An applied computer vision project focused on the automated detection of road surface damages such as potholes and cracks using deep learning–based object detection.
The project demonstrates an end-to-end pipeline for image-based road condition monitoring in real-world scenarios.
The project is implemented in Python using the PyTorch deep learning framework.
A YOLO-based object detection model is used for damage localization and classification.
Image processing and data handling are performed using OpenCV and NumPy, with experimentation carried out in a Jupyter Notebook environment.
Traditional road inspection methods are manual, time-consuming, and difficult to scale across large geographic regions.
This project aims to automatically detect and localize road damages from images, enabling efficient, consistent, and scalable infrastructure monitoring using deep learning techniques.
The project uses publicly available road damage image datasets (RDD-style datasets).
The dataset contains annotated images covering multiple damage categories, including potholes, longitudinal cracks, and transverse cracks.
1. Data Preprocessing
Images are resized and normalized, bounding-box annotations are parsed, and the dataset is split into training and validation sets.
2. Model Training
A YOLO-based object detection model is trained on custom road damage classes using supervised learning.
3. Evaluation
Model predictions are evaluated through visual inspection and basic performance analysis to assess detection quality.

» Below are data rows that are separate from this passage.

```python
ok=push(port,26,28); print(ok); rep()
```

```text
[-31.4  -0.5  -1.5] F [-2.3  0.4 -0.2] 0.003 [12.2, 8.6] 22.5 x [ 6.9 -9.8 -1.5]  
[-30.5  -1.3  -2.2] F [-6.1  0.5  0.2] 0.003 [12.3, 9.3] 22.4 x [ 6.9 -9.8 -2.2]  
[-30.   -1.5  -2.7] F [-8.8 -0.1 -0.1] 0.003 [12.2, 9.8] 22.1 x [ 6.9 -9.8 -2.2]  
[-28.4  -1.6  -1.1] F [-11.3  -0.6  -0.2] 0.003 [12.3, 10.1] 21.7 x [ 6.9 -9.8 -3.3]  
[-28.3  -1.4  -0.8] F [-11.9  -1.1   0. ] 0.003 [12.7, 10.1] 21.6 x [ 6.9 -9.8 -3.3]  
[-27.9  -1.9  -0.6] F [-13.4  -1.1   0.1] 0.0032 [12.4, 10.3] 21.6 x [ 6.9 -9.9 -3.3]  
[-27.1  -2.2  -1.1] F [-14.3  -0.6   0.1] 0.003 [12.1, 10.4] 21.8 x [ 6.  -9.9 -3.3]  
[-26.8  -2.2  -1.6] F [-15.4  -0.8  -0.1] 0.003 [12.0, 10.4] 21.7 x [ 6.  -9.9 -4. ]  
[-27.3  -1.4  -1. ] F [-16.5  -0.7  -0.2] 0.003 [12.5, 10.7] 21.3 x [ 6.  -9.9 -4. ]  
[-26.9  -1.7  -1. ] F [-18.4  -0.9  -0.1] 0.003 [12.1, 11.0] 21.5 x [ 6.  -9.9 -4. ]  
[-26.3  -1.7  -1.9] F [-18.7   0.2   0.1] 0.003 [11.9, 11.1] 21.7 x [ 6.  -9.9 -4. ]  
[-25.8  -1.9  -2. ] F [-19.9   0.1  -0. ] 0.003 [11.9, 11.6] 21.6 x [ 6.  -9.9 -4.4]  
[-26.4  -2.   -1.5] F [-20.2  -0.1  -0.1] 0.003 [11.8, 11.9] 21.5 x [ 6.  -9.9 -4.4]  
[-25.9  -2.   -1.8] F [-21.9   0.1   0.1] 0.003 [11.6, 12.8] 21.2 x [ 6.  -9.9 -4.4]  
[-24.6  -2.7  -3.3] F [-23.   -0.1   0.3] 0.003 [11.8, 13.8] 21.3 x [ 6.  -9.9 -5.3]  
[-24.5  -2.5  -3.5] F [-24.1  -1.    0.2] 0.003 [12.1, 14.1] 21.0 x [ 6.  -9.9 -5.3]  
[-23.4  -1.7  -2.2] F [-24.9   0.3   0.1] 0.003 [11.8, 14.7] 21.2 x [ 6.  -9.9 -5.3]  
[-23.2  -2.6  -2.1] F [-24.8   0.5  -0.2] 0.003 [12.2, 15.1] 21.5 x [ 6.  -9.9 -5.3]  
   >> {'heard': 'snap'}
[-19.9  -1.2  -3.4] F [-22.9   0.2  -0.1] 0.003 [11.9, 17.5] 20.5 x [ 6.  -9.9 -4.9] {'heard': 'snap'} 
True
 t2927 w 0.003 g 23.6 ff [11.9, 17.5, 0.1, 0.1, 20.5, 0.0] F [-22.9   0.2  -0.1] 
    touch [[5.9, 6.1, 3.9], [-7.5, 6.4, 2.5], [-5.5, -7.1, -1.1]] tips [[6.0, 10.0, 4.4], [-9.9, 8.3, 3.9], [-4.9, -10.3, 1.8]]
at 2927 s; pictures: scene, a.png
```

The trained model is able to successfully detect common road damage patterns from static images.
The results demonstrate that deep learning–based object detection is a feasible and effective approach for automated road inspection.
Sample prediction outputs are available in the samples/ directory.

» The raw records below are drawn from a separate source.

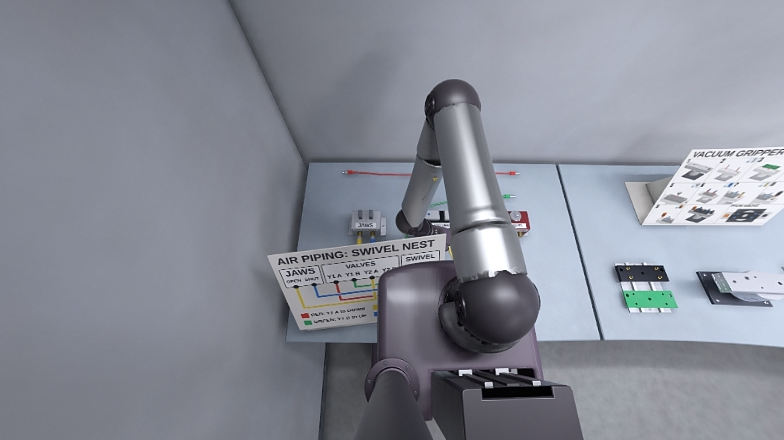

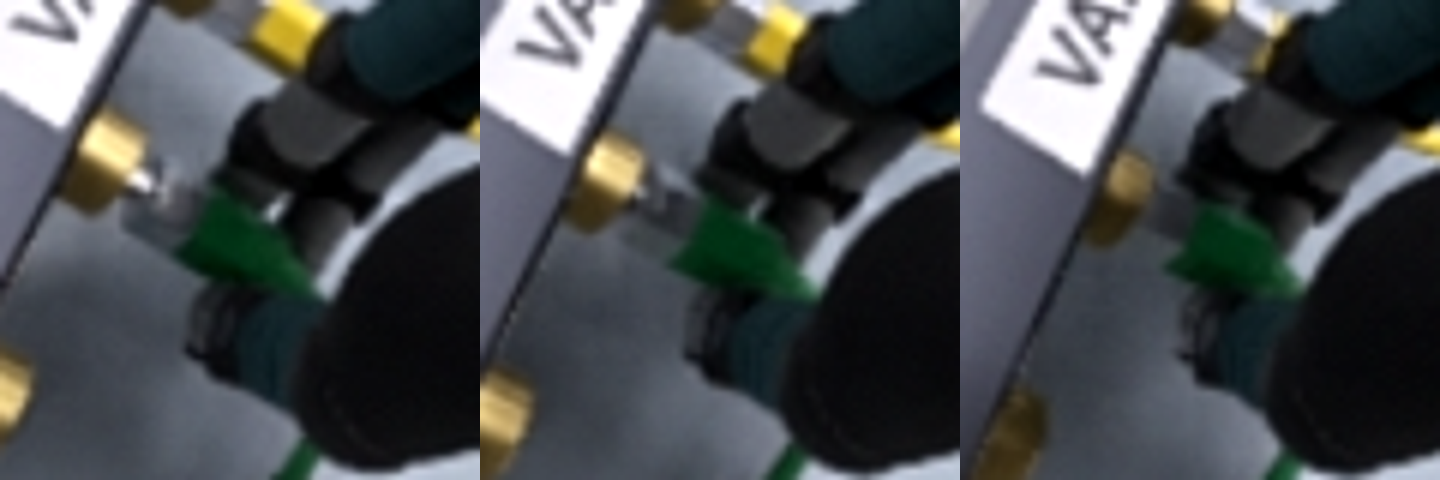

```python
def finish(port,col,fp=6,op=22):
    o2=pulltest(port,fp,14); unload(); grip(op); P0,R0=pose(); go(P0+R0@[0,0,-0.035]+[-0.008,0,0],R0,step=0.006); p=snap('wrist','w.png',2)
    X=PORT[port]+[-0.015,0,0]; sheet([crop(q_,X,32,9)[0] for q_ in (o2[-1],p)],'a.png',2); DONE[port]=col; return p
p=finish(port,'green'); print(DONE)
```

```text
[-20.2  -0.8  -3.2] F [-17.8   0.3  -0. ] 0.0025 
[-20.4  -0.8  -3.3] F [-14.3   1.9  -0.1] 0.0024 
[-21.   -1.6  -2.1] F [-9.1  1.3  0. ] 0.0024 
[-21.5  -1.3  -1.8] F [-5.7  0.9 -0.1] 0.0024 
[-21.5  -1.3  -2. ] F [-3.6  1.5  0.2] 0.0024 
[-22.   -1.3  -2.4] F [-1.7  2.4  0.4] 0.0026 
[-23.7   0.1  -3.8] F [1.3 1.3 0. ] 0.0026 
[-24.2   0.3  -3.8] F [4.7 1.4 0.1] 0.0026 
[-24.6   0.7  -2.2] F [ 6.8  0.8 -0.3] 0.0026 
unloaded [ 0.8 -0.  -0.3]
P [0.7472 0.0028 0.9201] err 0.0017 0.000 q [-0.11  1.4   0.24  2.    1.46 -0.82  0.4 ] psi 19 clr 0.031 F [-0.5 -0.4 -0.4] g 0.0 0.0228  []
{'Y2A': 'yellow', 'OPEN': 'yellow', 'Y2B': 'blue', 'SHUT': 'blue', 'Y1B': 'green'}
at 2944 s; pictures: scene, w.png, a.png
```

Model performance is sensitive to dataset size, class imbalance, and annotation quality.
Environmental factors such as lighting conditions, shadows, and camera angles can affect detection accuracy.
Additional tuning and validation are required before production-level deployment.
Planned improvements include training on larger and more diverse datasets, deploying the model as a REST API or edge-based application, supporting real-time video inference, and improving generalization through data augmentation and model optimization.
This project highlights the practical application of deep learning and computer vision for infrastructure monitoring and demonstrates how object detection models can support scalable and automated road damage assessment.